What CPUID is needed in BIOS for Win 98 SE?

June 20, 2020 at 16:30:54
Specs: several
I acquired a Dell Vostro 400 desktop computer which had
been gutted down to the motherboard, CPU, power supply,
and 2 GB RAM.

It originally had Windows XP installed. I have a spare,
brand-new, never-used WD 640 GB SATA hard drive on
which for a hot minute I thought I could install Windows 7.
I put the hard drive in the case but haven't plugged it in yet.

I also have a CD-RW drive. It is IDE, not SATA. So if I am
going to connect it to the computer it will either have to be
with the little IDE/SATA converter that although it is *very*
little, isn't little enough to fit into the case in either of the two
positions where an optical drive can be installed. The only
way I can see to make it fit would be to attach it to the drive
via ribbon cable, which would mean finding a gender changer
for the end of the ribbon that plugs into the converter.

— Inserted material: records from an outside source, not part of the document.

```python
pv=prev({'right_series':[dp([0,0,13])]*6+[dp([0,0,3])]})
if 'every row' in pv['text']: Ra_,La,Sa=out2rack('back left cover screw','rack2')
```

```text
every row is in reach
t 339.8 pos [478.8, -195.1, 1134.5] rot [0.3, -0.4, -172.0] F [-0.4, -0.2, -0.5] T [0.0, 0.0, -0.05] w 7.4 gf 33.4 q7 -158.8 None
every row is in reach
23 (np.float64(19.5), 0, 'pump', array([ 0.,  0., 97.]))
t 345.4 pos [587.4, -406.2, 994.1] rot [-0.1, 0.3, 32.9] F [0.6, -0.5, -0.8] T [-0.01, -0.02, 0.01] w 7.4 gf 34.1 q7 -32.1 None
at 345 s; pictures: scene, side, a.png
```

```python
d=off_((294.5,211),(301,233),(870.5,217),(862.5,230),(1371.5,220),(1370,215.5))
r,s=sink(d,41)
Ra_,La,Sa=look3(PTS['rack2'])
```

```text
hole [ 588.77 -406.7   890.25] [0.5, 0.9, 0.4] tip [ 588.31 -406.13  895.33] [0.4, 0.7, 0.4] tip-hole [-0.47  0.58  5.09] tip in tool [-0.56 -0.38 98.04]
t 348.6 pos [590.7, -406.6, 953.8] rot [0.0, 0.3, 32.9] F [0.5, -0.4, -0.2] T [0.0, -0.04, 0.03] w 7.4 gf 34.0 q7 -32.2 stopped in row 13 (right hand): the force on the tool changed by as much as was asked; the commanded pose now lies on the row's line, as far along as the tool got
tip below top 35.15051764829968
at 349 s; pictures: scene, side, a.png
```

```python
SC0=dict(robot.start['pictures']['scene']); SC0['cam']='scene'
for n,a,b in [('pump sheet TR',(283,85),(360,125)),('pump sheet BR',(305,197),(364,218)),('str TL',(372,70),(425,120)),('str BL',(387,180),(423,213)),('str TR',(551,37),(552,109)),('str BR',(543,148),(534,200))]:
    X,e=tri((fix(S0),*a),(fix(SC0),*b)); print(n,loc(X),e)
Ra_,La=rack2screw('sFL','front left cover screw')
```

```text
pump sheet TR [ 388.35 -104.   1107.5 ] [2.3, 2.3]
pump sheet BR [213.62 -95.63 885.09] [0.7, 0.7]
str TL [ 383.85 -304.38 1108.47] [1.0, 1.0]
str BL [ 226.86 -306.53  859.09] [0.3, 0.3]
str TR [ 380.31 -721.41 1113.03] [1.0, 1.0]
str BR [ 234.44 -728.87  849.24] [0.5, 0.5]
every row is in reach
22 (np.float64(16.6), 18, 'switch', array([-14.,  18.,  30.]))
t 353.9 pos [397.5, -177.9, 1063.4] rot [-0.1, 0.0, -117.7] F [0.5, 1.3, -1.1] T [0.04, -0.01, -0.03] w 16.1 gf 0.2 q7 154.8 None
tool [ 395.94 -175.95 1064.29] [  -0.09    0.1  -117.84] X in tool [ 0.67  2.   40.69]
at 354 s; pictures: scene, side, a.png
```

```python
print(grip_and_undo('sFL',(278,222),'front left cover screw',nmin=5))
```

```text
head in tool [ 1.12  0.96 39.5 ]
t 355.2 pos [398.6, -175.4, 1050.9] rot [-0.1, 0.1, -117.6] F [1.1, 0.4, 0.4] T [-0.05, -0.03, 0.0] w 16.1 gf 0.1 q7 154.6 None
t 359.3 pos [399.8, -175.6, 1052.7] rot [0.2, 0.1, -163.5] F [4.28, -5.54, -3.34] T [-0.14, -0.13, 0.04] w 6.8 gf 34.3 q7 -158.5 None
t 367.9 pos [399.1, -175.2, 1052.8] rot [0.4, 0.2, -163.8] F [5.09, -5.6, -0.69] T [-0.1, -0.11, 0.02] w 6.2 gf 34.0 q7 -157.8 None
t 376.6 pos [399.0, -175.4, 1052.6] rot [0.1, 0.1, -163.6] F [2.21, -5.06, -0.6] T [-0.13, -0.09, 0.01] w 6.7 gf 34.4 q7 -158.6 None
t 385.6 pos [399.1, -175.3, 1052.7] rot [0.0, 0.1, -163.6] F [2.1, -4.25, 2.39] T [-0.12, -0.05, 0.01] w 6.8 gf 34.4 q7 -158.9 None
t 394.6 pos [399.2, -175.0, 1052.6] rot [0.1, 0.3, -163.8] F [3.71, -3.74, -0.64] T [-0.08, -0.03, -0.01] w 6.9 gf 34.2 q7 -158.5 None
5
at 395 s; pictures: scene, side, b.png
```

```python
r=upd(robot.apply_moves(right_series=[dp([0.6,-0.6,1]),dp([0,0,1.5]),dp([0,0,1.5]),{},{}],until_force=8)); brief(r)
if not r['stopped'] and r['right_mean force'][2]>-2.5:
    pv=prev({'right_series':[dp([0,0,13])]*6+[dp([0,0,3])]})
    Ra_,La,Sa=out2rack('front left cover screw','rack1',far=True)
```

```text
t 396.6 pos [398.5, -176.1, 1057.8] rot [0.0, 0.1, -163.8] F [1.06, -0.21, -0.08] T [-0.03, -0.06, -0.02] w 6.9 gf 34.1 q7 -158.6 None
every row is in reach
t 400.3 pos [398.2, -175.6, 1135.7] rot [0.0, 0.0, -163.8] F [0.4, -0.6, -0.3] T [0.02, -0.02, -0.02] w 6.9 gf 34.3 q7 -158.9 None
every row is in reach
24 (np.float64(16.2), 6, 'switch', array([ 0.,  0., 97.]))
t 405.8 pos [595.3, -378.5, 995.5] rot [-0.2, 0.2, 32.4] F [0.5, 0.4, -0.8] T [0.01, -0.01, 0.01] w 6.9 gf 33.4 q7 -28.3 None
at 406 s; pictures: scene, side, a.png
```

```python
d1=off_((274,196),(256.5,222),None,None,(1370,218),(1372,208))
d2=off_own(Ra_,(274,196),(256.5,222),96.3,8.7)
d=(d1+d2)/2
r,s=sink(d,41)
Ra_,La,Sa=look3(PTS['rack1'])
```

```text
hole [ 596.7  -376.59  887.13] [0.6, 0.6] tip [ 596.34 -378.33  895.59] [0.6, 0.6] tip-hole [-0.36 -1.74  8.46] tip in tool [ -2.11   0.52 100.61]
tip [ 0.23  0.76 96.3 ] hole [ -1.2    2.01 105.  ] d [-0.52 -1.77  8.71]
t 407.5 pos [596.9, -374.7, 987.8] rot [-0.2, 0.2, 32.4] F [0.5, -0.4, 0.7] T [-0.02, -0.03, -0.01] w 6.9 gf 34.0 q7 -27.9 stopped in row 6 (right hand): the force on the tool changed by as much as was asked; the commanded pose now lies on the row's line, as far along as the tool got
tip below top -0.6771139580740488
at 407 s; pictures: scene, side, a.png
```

OR... I could have the drive outside the case and connect it
via an IDE/SATA to USB converter. It requires AC power, via
a standard computer power cable, which I have plenty of in my
storage unit on the other side of town, which in normal times
would mean an hour-and-a-half bus ride each way. Maybe I
can mooch one off of someone in the building.

But either way, after that hot minute, I remembered that Win 7
is on a DVD, not a CD, and the drive doesn't do DVD.

So I can install Windows 98 SE instead. Or maybe Ubuntu or
Bionic Pup or something. Those are all on CD.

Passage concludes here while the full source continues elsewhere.